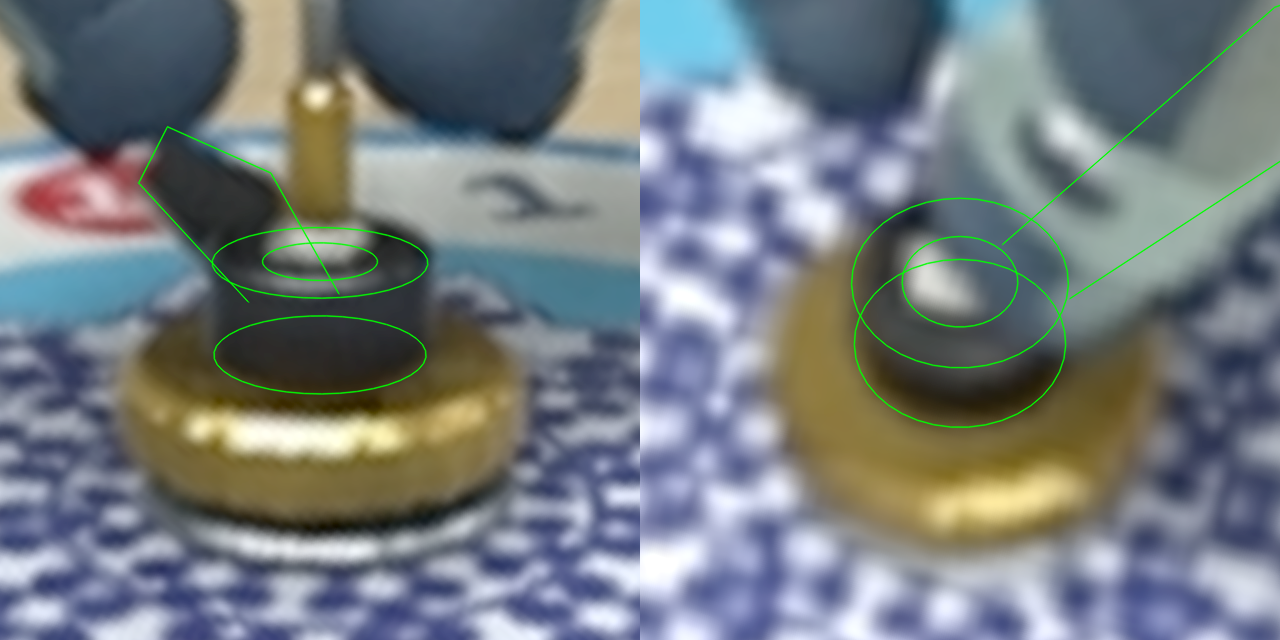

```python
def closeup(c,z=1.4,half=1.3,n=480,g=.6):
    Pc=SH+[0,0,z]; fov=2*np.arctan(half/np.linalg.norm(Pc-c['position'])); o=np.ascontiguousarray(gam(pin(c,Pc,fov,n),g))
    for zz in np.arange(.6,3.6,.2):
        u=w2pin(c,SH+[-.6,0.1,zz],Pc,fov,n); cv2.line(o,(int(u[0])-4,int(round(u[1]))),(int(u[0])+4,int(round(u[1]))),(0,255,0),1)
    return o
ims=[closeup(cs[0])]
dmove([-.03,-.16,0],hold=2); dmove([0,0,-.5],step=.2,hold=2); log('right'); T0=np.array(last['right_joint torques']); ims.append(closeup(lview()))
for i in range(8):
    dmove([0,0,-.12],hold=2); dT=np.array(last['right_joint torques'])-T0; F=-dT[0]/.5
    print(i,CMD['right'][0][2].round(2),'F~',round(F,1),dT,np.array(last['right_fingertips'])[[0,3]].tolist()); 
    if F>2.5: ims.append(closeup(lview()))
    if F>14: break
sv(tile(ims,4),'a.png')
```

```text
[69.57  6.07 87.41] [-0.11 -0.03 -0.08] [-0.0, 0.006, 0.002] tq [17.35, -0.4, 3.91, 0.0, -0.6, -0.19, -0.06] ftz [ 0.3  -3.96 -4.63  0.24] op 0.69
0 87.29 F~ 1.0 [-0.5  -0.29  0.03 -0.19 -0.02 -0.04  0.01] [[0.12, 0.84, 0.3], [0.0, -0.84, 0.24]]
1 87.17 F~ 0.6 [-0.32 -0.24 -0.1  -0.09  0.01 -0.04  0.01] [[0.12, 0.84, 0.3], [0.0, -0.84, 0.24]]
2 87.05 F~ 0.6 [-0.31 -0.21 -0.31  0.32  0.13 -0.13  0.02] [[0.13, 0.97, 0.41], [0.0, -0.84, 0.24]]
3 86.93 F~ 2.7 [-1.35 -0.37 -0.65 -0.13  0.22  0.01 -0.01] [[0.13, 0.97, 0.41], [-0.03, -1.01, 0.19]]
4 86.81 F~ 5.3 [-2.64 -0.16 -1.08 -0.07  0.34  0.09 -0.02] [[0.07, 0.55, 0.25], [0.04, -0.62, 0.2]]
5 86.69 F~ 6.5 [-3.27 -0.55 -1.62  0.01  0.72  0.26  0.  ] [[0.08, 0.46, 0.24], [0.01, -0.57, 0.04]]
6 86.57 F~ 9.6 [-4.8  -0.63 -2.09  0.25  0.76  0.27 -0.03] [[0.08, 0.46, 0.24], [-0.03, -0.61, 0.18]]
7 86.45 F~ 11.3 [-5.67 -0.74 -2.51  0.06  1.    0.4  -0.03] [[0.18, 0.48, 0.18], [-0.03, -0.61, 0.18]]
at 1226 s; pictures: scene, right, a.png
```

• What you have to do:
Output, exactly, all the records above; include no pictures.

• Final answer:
```python
def closeup(c,z=1.4,half=1.3,n=480,g=.6):
    Pc=SH+[0,0,z]; fov=2*np.arctan(half/np.linalg.norm(Pc-c['position'])); o=np.ascontiguousarray(gam(pin(c,Pc,fov,n),g))
    for zz in np.arange(.6,3.6,.2):
        u=w2pin(c,SH+[-.6,0.1,zz],Pc,fov,n); cv2.line(o,(int(u[0])-4,int(round(u[1]))),(int(u[0])+4,int(round(u[1]))),(0,255,0),1)
    return o
ims=[closeup(cs[0])]
dmove([-.03,-.16,0],hold=2); dmove([0,0,-.5],step=.2,hold=2); log('right'); T0=np.array(last['right_joint torques']); ims.append(closeup(lview()))
for i in range(8):
    dmove([0,0,-.12],hold=2); dT=np.array(last['right_joint torques'])-T0; F=-dT[0]/.5
    print(i,CMD['right'][0][2].round(2),'F~',round(F,1),dT,np.array(last['right_fingertips'])[[0,3]].tolist()); 
    if F>2.5: ims.append(closeup(lview()))
    if F>14: break
sv(tile(ims,4),'a.png')
```

```text
[69.57  6.07 87.41] [-0.11 -0.03 -0.08] [-0.0, 0.006, 0.002] tq [17.35, -0.4, 3.91, 0.0, -0.6, -0.19, -0.06] ftz [ 0.3  -3.96 -4.63  0.24] op 0.69
0 87.29 F~ 1.0 [-0.5  -0.29  0.03 -0.19 -0.02 -0.04  0.01] [[0.12, 0.84, 0.3], [0.0, -0.84, 0.24]]
1 87.17 F~ 0.6 [-0.32 -0.24 -0.1  -0.09  0.01 -0.04  0.01] [[0.12, 0.84, 0.3], [0.0, -0.84, 0.24]]
2 87.05 F~ 0.6 [-0.31 -0.21 -0.31  0.32  0.13 -0.13  0.02] [[0.13, 0.97, 0.41], [0.0, -0.84, 0.24]]
3 86.93 F~ 2.7 [-1.35 -0.37 -0.65 -0.13  0.22  0.01 -0.01] [[0.13, 0.97, 0.41], [-0.03, -1.01, 0.19]]
4 86.81 F~ 5.3 [-2.64 -0.16 -1.08 -0.07  0.34  0.09 -0.02] [[0.07, 0.55, 0.25], [0.04, -0.62, 0.2]]
5 86.69 F~ 6.5 [-3.27 -0.55 -1.62  0.01  0.72  0.26  0.  ] [[0.08, 0.46, 0.24], [0.01, -0.57, 0.04]]
6 86.57 F~ 9.6 [-4.8  -0.63 -2.09  0.25  0.76  0.27 -0.03] [[0.08, 0.46, 0.24], [-0.03, -0.61, 0.18]]
7 86.45 F~ 11.3 [-5.67 -0.74 -2.51  0.06  1.    0.4  -0.03] [[0.18, 0.48, 0.18], [-0.03, -0.61, 0.18]]
at 1226 s; pictures: scene, right, a.png
```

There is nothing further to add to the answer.